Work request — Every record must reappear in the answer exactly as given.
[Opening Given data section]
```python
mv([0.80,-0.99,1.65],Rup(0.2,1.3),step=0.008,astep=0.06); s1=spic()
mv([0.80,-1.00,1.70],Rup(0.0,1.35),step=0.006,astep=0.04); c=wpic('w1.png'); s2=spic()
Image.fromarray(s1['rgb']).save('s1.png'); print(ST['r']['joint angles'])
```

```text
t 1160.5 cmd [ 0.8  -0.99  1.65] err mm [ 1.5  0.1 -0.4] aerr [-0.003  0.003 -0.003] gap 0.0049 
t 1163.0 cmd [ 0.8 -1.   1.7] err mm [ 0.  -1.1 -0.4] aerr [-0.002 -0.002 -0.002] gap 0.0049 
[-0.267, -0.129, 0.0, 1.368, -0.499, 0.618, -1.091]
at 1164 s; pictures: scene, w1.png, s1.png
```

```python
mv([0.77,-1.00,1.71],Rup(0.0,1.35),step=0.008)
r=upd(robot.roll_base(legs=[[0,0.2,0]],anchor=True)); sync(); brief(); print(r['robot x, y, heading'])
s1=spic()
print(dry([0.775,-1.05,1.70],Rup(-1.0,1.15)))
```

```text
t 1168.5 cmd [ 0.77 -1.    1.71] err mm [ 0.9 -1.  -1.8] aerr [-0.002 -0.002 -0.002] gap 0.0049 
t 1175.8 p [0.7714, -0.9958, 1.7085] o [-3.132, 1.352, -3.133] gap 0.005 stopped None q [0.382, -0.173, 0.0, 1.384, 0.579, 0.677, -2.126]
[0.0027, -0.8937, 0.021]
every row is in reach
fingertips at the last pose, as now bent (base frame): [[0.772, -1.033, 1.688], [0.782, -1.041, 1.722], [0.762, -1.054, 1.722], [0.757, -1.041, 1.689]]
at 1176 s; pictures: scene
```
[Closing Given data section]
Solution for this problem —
```python
mv([0.80,-0.99,1.65],Rup(0.2,1.3),step=0.008,astep=0.06); s1=spic()
mv([0.80,-1.00,1.70],Rup(0.0,1.35),step=0.006,astep=0.04); c=wpic('w1.png'); s2=spic()
Image.fromarray(s1['rgb']).save('s1.png'); print(ST['r']['joint angles'])
```

```text
t 1160.5 cmd [ 0.8  -0.99  1.65] err mm [ 1.5  0.1 -0.4] aerr [-0.003  0.003 -0.003] gap 0.0049 
t 1163.0 cmd [ 0.8 -1.   1.7] err mm [ 0.  -1.1 -0.4] aerr [-0.002 -0.002 -0.002] gap 0.0049 
[-0.267, -0.129, 0.0, 1.368, -0.499, 0.618, -1.091]
at 1164 s; pictures: scene, w1.png, s1.png
```

```python
mv([0.77,-1.00,1.71],Rup(0.0,1.35),step=0.008)
r=upd(robot.roll_base(legs=[[0,0.2,0]],anchor=True)); sync(); brief(); print(r['robot x, y, heading'])
s1=spic()
print(dry([0.775,-1.05,1.70],Rup(-1.0,1.15)))
```

```text
t 1168.5 cmd [ 0.77 -1.    1.71] err mm [ 0.9 -1.  -1.8] aerr [-0.002 -0.002 -0.002] gap 0.0049 
t 1175.8 p [0.7714, -0.9958, 1.7085] o [-3.132, 1.352, -3.133] gap 0.005 stopped None q [0.382, -0.173, 0.0, 1.384, 0.579, 0.677, -2.126]
[0.0027, -0.8937, 0.021]
every row is in reach
fingertips at the last pose, as now bent (base frame): [[0.772, -1.033, 1.688], [0.782, -1.041, 1.722], [0.762, -1.054, 1.722], [0.757, -1.041, 1.689]]
at 1176 s; pictures: scene
```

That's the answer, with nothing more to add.